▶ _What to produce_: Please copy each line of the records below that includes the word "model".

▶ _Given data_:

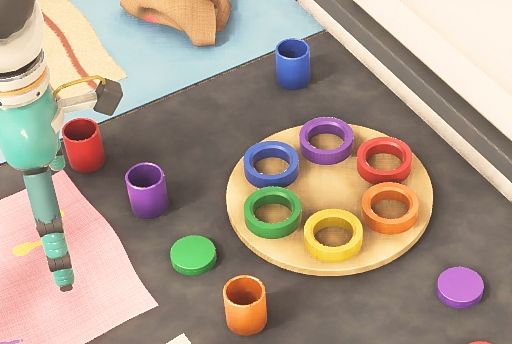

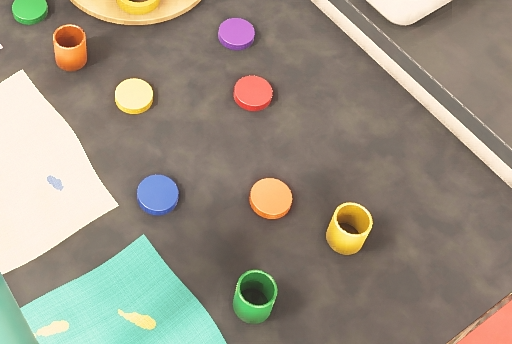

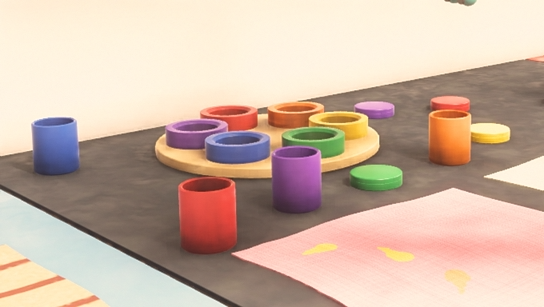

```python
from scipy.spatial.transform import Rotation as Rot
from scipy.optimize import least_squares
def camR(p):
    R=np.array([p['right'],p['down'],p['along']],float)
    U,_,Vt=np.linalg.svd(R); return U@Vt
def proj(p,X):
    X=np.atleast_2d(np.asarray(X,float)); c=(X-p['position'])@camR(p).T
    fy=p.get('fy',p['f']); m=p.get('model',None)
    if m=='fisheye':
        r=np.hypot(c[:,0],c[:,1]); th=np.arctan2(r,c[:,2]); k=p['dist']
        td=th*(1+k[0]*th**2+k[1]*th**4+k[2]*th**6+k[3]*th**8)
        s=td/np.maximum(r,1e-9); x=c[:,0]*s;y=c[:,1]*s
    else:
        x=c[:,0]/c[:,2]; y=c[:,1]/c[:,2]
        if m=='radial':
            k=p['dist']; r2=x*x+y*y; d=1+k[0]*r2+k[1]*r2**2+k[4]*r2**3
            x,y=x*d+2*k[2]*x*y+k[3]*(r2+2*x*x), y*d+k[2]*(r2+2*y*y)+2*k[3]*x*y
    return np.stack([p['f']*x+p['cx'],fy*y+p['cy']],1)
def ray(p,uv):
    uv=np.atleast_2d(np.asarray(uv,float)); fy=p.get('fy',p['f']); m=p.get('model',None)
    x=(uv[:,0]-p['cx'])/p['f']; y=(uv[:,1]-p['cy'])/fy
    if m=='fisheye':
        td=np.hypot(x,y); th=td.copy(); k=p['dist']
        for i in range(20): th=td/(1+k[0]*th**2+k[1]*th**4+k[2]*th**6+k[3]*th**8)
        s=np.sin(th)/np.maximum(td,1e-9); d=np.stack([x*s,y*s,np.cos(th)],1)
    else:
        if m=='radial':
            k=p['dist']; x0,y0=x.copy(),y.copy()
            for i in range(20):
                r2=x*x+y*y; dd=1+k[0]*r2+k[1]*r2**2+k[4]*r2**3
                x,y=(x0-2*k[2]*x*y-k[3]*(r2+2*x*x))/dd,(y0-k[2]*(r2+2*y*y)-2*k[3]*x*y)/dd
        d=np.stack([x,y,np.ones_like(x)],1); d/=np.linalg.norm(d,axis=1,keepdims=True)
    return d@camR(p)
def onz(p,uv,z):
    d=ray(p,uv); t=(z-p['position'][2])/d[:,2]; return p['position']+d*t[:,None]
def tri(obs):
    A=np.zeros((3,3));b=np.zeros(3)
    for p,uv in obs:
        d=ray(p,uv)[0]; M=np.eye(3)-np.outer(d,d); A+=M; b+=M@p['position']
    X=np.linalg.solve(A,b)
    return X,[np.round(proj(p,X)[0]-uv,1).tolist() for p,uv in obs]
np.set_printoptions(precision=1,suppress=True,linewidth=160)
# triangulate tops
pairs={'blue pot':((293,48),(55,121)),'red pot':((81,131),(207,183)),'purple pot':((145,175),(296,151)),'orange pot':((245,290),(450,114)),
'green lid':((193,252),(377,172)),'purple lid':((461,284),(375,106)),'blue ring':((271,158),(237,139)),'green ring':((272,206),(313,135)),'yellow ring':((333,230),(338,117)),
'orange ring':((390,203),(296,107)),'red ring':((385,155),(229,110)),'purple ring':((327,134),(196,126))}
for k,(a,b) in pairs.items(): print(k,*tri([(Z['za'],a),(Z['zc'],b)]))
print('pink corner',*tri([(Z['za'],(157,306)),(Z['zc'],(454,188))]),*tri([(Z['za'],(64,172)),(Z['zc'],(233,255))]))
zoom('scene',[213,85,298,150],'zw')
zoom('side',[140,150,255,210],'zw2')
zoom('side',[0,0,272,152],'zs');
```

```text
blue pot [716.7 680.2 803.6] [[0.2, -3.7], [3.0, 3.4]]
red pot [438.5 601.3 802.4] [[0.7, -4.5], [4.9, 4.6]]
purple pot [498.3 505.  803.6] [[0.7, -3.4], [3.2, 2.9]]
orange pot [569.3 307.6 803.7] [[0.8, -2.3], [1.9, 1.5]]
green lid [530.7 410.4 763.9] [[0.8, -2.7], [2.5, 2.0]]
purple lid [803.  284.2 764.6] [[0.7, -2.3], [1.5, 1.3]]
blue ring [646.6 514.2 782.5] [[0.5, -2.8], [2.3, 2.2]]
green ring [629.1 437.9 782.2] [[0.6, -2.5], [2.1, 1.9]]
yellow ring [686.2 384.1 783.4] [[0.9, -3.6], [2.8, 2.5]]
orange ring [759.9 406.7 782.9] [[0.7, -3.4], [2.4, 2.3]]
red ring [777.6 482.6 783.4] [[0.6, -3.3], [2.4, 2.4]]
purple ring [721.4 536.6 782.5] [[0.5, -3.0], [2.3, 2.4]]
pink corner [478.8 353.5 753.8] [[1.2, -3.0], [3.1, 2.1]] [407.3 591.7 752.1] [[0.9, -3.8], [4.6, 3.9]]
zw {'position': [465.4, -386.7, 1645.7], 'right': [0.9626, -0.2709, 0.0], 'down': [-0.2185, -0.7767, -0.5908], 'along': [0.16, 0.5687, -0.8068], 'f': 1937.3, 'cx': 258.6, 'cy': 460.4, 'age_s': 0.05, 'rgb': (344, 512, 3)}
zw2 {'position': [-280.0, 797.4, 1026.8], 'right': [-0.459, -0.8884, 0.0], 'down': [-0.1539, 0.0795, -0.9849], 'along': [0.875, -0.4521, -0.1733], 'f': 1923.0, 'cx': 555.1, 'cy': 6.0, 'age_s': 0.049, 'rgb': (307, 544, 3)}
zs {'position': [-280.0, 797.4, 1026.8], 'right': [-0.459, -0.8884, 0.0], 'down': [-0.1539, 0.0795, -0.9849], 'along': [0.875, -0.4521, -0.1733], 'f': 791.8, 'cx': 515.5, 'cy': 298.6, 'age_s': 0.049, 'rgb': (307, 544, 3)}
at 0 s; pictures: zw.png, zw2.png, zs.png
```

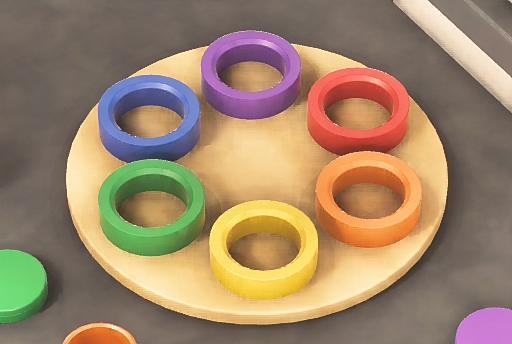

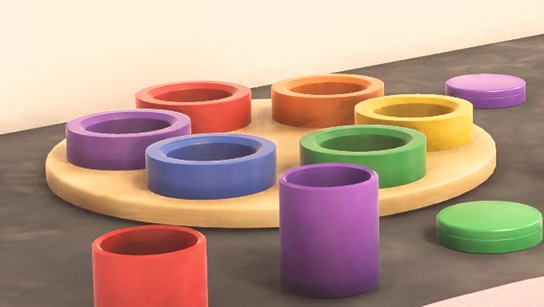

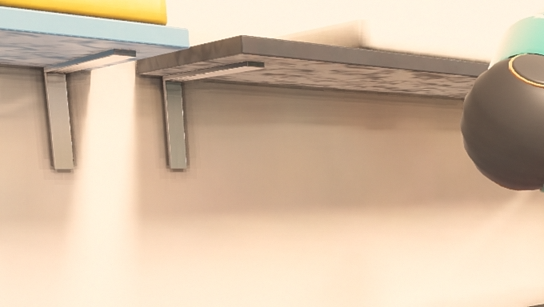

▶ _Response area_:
    fy=p.get('fy',p['f']); m=p.get('model',None)
    uv=np.atleast_2d(np.asarray(uv,float)); fy=p.get('fy',p['f']); m=p.get('model',None)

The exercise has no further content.